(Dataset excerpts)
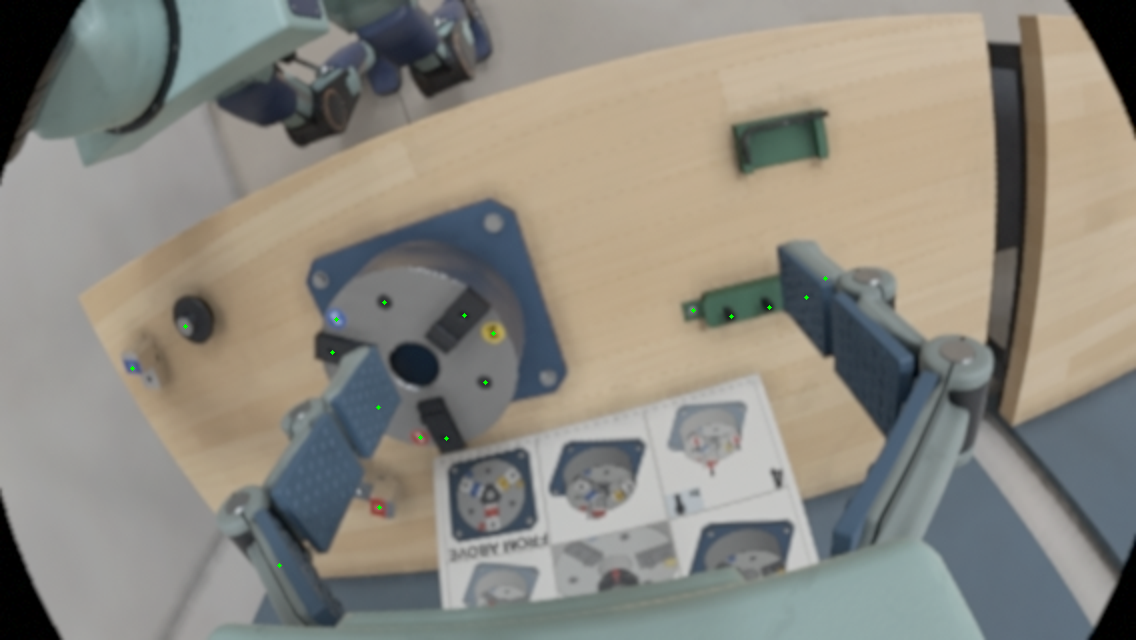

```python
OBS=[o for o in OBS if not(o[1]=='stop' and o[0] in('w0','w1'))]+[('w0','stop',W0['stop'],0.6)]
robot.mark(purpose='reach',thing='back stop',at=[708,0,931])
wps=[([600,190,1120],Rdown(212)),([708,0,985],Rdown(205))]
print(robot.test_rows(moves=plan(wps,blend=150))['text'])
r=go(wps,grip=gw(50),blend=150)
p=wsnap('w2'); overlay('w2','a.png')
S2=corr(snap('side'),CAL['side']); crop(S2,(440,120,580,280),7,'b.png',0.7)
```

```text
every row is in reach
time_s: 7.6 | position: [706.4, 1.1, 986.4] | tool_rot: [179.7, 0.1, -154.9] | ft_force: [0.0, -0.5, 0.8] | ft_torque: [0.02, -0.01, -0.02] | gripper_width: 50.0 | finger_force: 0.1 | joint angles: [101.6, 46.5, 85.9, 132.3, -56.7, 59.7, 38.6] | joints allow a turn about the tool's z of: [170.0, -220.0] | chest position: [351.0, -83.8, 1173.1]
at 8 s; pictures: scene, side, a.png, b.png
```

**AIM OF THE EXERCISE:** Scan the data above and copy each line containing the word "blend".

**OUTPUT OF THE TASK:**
print(robot.test_rows(moves=plan(wps,blend=150))['text'])
r=go(wps,grip=gw(50),blend=150)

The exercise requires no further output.